NLP In Action
Welcome to NLP In Action. NLP insights and practical tips to help you discover what NLP has for you.
002 – Cause and Effect
This is Episode 002 of the NLP In Action podcast. I this show I’ll cover the cause and effect principle. A fundamental principle and even life skill. Understanding Cause and effect and knowing where you are can empower you and allow you to achieve what you want to in life.
I remember the first time I heard about cause and effect, and it was at a Chris Howard NLP event in around 2007. Time to admit something here, I arrived at the event about 40 minutes late, to around 2000 people shouting “CAUSE” and then “EFFECT”. At different times while Chris was talking. Naturally, I was curious.

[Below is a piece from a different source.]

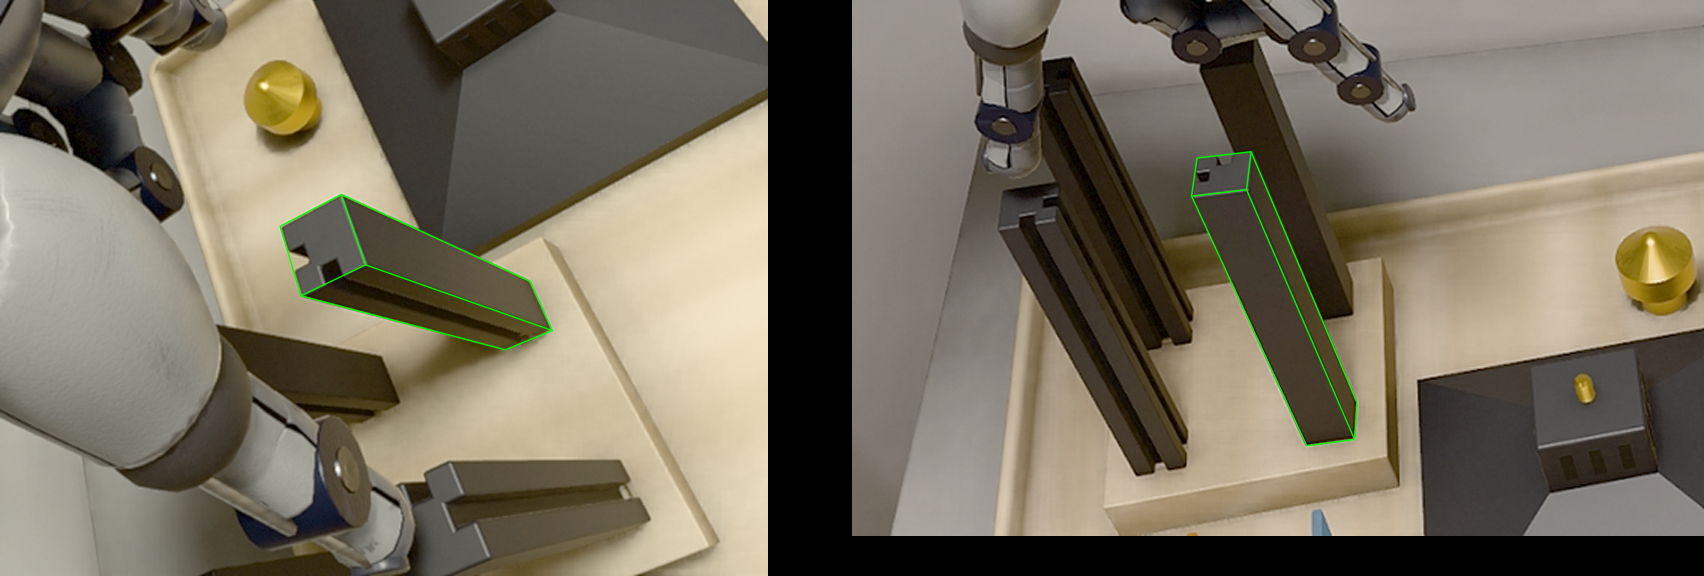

Cause-and-Effect in its very basic form can transform the way you live your life. If you’re a person that lives at the effect end, then you simply go through life just allowing life to happen to you. These people that believe they have no choice in how their life pans out, sometimes you can recognise these people as the victim.
These people believe that there are no other options available to them. Whether it’s a redundancy at work, and illness in the family, being overweight, failed marriages and many more reasons, whatever happens to these people, it’s happening to them without any ability to change or alter the outcome.
There is another way though!
When you decide to live at the cause end of the spectrum, then you are the master of your destiny. Being a course means that you take full ownership and accountability and responsibility for everything that happens in your life. Did you notice before I said this is a spectrum, and dependent upon the circumstances, people will be in different places on the cause-and-effect spectrum depends on the context and situation?
An individual who is at cause will have an entirely different outlook and belief system within their life. Being at Cause allow that person to feel that they are the primary cause of everything that happens in the life. Almost as if they are manifesting and creating the life they desire.
A person at cause would take a redundancy notice as a sign that perhaps they weren’t pulling their weight, and it was time to move on and retrain to become a better person for another company.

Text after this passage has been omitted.